Rosalind Franklin
Chemist and X-Ray Crystallographer
1920-1958
acrylic and oil on canvas
1000 × 1340
Dear You,
I came from a family with money. I was able to go one of the few girls’ school in London that taught physics and chemistry. I was a top student, but even so, my father was against higher education for women and wanted me to a social worker.
Perhaps he was envious. He always wanted to become a scientist, but World War I came and he became a college professor instead. But I would not let him deter my dream. I was determined to become a scientist. I got my degree from Cambridge and after a fellowship, went to work for British Coal. Even at my first job, I created fundamental studies and published several papers on carbon and graphite microstructures.
My work got noticed and I got a job offer in Paris.
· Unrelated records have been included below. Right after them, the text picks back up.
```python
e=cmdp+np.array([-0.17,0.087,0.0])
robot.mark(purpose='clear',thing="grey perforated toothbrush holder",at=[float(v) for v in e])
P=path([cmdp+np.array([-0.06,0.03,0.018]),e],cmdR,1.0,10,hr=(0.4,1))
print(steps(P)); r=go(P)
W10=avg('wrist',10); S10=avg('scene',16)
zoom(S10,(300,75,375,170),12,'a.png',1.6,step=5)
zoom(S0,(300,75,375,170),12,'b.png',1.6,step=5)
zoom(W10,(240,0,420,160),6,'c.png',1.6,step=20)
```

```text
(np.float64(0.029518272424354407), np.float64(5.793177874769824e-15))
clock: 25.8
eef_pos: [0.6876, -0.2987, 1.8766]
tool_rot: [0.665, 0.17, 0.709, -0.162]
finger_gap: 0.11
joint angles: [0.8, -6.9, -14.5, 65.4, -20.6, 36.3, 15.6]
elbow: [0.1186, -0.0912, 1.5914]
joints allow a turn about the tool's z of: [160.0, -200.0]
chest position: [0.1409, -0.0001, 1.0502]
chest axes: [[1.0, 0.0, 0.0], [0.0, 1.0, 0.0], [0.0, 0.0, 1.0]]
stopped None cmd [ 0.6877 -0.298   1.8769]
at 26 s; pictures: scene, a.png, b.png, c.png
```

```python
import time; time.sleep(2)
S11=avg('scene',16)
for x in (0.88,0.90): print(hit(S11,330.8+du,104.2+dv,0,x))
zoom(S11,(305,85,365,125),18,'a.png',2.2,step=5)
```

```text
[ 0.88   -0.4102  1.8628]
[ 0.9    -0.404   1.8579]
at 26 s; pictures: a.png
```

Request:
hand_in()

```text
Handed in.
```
It was here I learned X-ray diffraction techniques. I loved France. Our lab would have morning chats and I would serve coffee in evaporating dishes.
When I got a research fellowship to set up and improve the X-ray crystallography unit at King’s College, no one had worked on it for months. I got two really good photographs that showed that DNA was a double helix. When Maurice Wilkins came back, he assumed I was a technical assistant and treated my work as his own. It was a mistake most men made. Only males were allowed in the university dining rooms, and after hours my colleagues went to men-only pubs.
It was Wilkins who showed Watson and Crick my X-ray data. The data confirmed the 3-D structure that Watson and Crick had theorized for DNA. In 1953, we all published papers based on my X-ray data in the same [Nature]() issue.
In 1962, the Nobel Prize in Physiology or Medicine was awarded to James Watson, Francis Crick, and Maurice Wilkins for solving the structure of DNA. I was not included because I died of cancer in 1958.
Still, I never believed that science was about reward. It was about the work and doing science was the greatest reward.